Sadly, there isn't any insight into the judge's reasoning behind this! It was just the one guy's decision: Sir Salathiel Lovell (what a name). That’s kind of how sentencing works these days, too — the judge on the case decides what they think is the appropriate punishment based on the verdict reached by the jury. They often don’t explain their exact reasoning, either.

Speaking of names, I’d just like to share that the whole team here at Puppet History was really disappointed to learn that Chaloner was not, in fact, pronounced like Chalamet, as we’d originally believed.

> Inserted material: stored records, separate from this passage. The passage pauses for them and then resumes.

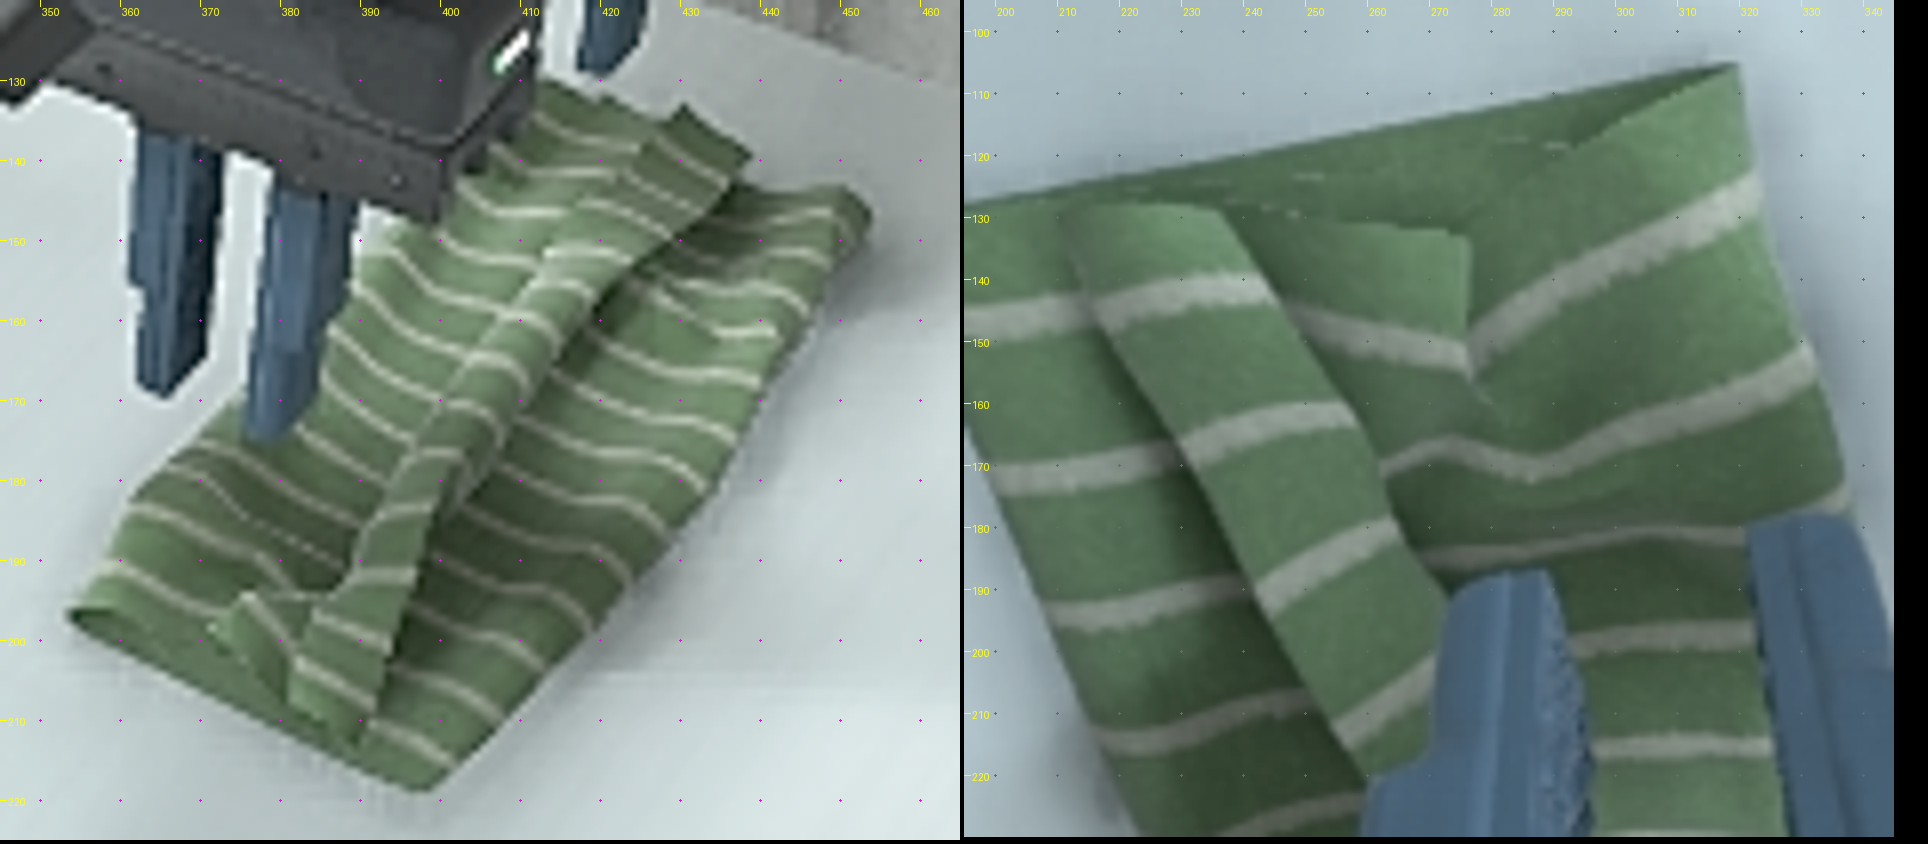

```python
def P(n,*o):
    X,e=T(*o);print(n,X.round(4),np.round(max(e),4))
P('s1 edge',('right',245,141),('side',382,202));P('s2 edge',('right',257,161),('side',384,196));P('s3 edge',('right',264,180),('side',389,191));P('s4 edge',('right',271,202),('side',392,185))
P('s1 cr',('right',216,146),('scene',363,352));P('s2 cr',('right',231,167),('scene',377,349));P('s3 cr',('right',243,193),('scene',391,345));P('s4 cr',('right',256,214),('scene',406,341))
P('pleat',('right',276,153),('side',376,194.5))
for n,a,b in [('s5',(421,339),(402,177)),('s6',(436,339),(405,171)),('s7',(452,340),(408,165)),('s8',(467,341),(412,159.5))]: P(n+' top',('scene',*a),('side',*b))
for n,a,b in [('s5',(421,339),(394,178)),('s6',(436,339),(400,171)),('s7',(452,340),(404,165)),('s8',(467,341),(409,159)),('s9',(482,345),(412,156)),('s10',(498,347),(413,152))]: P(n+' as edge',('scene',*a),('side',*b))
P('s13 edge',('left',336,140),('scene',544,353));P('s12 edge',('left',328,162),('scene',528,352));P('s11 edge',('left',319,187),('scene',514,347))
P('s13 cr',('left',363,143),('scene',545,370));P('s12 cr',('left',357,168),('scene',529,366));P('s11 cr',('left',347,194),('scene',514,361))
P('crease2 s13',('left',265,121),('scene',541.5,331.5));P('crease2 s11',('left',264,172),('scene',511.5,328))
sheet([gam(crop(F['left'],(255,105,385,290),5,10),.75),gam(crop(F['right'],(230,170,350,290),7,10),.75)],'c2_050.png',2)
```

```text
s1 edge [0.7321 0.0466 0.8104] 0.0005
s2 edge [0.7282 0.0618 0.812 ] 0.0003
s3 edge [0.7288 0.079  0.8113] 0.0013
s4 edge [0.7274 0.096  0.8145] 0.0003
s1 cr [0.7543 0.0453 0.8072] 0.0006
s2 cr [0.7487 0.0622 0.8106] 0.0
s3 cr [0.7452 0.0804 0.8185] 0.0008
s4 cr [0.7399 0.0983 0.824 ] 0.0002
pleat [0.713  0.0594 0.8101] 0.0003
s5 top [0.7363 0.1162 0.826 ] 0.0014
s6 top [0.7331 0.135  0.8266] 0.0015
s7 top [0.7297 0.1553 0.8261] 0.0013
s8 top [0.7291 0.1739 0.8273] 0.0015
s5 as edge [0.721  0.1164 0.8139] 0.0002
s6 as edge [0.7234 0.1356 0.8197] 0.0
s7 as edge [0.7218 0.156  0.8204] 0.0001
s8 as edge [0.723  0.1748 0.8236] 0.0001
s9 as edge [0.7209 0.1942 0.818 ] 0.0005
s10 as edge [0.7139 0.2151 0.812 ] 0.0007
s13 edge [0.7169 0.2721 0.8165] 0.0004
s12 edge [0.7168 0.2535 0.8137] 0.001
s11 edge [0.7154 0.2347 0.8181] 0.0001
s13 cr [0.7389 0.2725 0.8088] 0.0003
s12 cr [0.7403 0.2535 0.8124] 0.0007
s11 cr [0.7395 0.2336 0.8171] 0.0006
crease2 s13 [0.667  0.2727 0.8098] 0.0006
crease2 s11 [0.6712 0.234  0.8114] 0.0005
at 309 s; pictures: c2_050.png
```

One last thing I wanted to expand upon was that lottery ticket that Chaloner was caught counterfeiting. Government-sanctioned lottery tickets aren’t exactly the norm these days. Like I mentioned before, the government was broke from ongoing wars. They needed a way to make money — 1.4 million pounds, to be exact — and keep funding them. So they tried a novel idea (not Newton’s): lottery tickets! Malt lottery tickets cost 10 pounds, and were entered in a drawing for cash prizes of up to several hundred pounds. (Also, I just wanna say: rude that The Professor wasn’t like, attend section on Friday to find out more… I see you Professor...)

Hopefully, you learned a couple of extra things about the epic cat-and-mouse between Isaac Newton and William Chaloner!